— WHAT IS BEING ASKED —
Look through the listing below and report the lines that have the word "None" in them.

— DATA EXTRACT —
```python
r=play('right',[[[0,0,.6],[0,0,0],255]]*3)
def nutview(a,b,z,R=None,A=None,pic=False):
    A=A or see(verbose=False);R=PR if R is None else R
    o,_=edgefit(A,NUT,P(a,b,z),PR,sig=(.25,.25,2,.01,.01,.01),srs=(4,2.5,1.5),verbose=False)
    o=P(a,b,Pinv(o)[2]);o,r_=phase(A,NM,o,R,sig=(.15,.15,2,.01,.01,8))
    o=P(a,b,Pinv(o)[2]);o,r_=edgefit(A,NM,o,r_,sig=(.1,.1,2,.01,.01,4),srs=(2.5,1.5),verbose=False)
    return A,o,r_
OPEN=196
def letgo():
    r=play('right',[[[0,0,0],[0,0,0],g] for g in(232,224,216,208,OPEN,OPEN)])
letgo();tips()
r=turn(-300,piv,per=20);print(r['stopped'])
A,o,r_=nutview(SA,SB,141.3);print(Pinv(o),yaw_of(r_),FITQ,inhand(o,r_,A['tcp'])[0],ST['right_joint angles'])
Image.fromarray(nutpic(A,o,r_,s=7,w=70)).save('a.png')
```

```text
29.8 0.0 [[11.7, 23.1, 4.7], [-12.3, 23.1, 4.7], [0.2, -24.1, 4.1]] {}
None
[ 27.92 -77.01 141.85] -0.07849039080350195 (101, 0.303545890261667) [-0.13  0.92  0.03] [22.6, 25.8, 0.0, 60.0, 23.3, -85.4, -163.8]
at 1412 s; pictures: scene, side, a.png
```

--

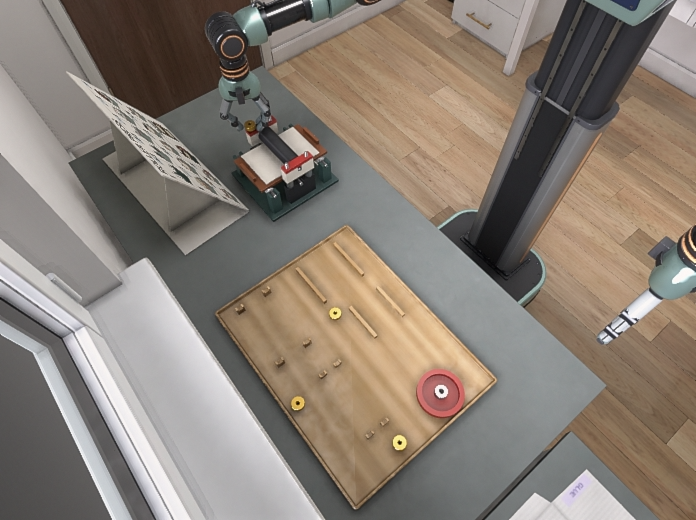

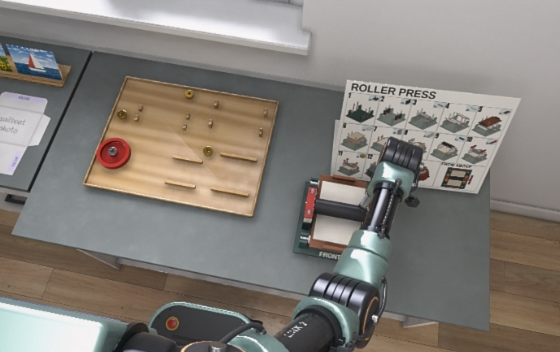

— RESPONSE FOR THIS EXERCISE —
def nutview(a,b,z,R=None,A=None,pic=False):
    A=A or see(verbose=False);R=PR if R is None else R
None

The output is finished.